“Quão numerosas, ó Senhor, são vossas obras, e quanta sabedoria em todas elas!” (Sl 103, 24) – exclama o salmista, pervadido de admiração, ao contemplar a incomensurável variedade de criaturas que enchem o universo.

Nos esplendores da aurora, varando as nuvens, os raios vitoriosos do sol derramam sua generosa claridade sobre a vastidão da Terra. A luz desce as montanhas, atinge as encostas e vales, fecunda plantações, suscita o concerto das aves e desperta os rebanhos.

Dir-se-ia que o astro-rei tem pressa em voltar a espargir seus benefícios, e que a Terra, há pouco escura, cheia de saudades, exulta afinal pelo reencontro.

Por sua vez, no decurso das estações e dos tempos, o mundo vegetal se apressa em distribuir suas riquezas sem conta, e parece rejubilar-se em esbanjá-las.

Trigais dourados e plantios infindos para o homem, pastagens copiosas para o gado, frutos em profusão para os pássaros, abundância para todos.

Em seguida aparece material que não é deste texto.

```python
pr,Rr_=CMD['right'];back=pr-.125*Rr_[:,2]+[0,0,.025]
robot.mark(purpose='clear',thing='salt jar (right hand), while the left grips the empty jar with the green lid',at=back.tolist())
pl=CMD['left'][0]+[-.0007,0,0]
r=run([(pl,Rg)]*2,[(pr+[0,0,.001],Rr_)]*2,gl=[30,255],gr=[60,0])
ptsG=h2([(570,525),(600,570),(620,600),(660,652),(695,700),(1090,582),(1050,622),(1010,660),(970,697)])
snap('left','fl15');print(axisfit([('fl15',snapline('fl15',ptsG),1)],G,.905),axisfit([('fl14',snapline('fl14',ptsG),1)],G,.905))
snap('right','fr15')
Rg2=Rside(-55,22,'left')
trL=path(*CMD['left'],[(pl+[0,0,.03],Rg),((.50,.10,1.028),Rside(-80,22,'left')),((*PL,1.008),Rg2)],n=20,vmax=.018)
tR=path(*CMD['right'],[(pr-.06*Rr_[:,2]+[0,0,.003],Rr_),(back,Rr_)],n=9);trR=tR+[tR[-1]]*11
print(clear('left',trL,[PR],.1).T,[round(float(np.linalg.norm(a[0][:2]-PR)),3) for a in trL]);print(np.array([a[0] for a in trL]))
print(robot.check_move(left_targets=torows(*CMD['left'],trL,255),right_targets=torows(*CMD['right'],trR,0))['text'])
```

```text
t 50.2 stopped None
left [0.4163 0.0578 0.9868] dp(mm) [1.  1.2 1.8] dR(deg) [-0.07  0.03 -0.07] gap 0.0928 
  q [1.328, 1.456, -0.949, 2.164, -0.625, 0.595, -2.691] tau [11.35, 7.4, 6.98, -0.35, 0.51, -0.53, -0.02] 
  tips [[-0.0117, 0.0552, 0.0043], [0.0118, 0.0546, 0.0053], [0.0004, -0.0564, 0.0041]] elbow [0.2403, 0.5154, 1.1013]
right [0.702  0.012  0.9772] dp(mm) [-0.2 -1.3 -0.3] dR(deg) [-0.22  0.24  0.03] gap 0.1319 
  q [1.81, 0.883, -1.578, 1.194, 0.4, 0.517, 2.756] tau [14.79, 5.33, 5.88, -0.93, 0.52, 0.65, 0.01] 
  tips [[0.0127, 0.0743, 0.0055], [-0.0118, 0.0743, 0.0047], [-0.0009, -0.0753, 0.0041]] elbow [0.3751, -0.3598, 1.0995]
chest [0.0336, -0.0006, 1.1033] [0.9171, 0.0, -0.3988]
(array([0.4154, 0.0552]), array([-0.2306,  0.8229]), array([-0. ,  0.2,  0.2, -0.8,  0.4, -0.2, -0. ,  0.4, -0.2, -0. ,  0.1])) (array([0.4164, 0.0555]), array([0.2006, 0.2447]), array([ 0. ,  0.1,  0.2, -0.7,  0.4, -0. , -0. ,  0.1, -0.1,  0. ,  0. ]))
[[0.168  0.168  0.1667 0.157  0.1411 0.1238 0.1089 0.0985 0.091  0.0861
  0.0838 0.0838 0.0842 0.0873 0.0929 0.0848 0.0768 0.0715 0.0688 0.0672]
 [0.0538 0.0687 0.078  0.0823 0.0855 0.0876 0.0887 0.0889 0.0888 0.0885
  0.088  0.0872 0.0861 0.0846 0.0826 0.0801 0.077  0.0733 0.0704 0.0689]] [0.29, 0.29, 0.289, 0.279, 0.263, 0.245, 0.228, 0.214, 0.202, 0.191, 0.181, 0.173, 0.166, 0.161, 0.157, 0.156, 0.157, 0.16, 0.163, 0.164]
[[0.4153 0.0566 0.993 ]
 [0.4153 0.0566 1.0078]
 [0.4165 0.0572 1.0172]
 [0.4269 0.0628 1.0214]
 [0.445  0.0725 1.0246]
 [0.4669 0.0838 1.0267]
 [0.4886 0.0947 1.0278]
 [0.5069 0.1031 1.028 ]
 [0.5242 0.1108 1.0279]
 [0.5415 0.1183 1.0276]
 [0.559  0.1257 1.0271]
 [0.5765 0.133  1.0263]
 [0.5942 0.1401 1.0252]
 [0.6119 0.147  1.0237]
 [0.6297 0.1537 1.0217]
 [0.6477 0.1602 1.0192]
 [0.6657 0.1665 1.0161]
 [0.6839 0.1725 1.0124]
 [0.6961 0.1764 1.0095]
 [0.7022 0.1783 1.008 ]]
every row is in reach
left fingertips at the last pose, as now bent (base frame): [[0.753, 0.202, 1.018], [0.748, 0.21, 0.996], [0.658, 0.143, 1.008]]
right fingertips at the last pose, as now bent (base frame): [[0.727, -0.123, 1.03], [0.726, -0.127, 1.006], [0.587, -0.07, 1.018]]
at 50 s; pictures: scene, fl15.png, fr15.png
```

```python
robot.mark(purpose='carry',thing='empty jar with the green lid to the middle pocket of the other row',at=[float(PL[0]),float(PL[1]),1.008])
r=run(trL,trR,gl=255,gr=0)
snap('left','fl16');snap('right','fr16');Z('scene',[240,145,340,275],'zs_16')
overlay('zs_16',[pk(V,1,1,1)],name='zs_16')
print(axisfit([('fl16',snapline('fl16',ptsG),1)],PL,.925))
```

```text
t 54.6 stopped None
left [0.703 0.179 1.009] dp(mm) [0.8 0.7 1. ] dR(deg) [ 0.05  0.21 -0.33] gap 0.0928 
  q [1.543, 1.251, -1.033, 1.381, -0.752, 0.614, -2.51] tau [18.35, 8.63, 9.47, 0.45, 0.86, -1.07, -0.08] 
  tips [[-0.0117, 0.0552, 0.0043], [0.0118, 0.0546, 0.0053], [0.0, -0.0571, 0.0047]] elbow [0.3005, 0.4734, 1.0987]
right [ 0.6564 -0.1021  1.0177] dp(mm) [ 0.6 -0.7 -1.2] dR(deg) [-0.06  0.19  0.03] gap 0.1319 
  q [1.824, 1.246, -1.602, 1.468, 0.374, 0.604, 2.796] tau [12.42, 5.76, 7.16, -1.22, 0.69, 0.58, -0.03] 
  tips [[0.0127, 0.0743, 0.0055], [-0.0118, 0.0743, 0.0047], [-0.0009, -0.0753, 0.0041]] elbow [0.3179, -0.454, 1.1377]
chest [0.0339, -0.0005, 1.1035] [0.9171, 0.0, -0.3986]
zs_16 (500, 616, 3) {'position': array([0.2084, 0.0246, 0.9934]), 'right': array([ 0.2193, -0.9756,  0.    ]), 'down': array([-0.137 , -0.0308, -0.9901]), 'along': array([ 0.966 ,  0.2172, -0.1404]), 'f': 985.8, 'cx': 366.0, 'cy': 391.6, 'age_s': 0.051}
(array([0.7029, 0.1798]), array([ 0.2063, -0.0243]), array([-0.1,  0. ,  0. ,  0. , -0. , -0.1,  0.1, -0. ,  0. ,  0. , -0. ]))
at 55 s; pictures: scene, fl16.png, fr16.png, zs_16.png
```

A generosidade se apresenta também como a regra desse universo vivo de raízes, ervas e troncos, que o solo dadivoso se compraz em sustentar e fortalecer.

Quanta prodigalidade!

A natureza se revela como imensa sinfonia, na qual seres irracionais ou inanimados, cumprindo perenes desígnios do Criador, multiplicam os favores e persistem na doação generosa, ou são beneficiados e recebem de outros o necessário para sua subsistência.

Inúmeras lições poderíamos auferir de tantas maravilhas, mas, sem dúvida, há uma que salta aos olhos do bom observador: a ordem da criação resplandece diante de nós como magnífico espelho da caridade.

Caridade! Virtude desconhecida no paganismo e apenas vislumbrada no Antigo Testamento, desceu à terra com o Verbo de Deus e se difundiu na humanidade como divino perfume do próprio Jesus Cristo.

É por ela que todos se harmonizam: grandes e pequenos, poderosos e desvalidos.

Movidos pela caridade, incontáveis homens e mulheres mais dotados de fortuna transformaram-se, ao longo da História, em verdadeiros anjos de proteção e dedicação aos pobres e miseráveis. Pelo impulso da caridade, os corações e as bolsas se abriram: edificaram-se hospitais, alimentos foram distribuídos, dores aliviadas, lágrimas enxugadas e corpos gélidos aquecidos. Quão belos espetáculos a caridade protagonizou no relacionamento entre ricos e pobres!

O que seria dos pobres, se ricos não houvesse para consolá-los com sua ajuda? E, se não existissem os pobres, como poderiam os ricos praticar esse amor de misericórdia, do qual o Sagrado Coração de Jesus é a fornalha ardente?

Caridade! Regra perfeita de uma sociedade verdadeiramente conforme ao Evangelho, na qual os ricos, sem terem de renunciar à sua riqueza, são irmanados em Cristo com os pobres; e estes, mesmo não se enriquecendo, veem naqueles a mão dadivosa de Deus.

Nessa sociedade germinará e florescerá, até o fim dos tempos, o ideal descrito pelo Apóstolo:

A caridade é paciente, a caridade é bondosa, não tem inveja. A caridade não é orgulhosa, não é arrogante nem escandalosa, não busca os seus próprios interesses, não se irrita, não guarda rancor. […] Tudo desculpa, tudo crê, tudo espera, tudo suporta. A caridade jamais acabará (I Cor 13, 4-8).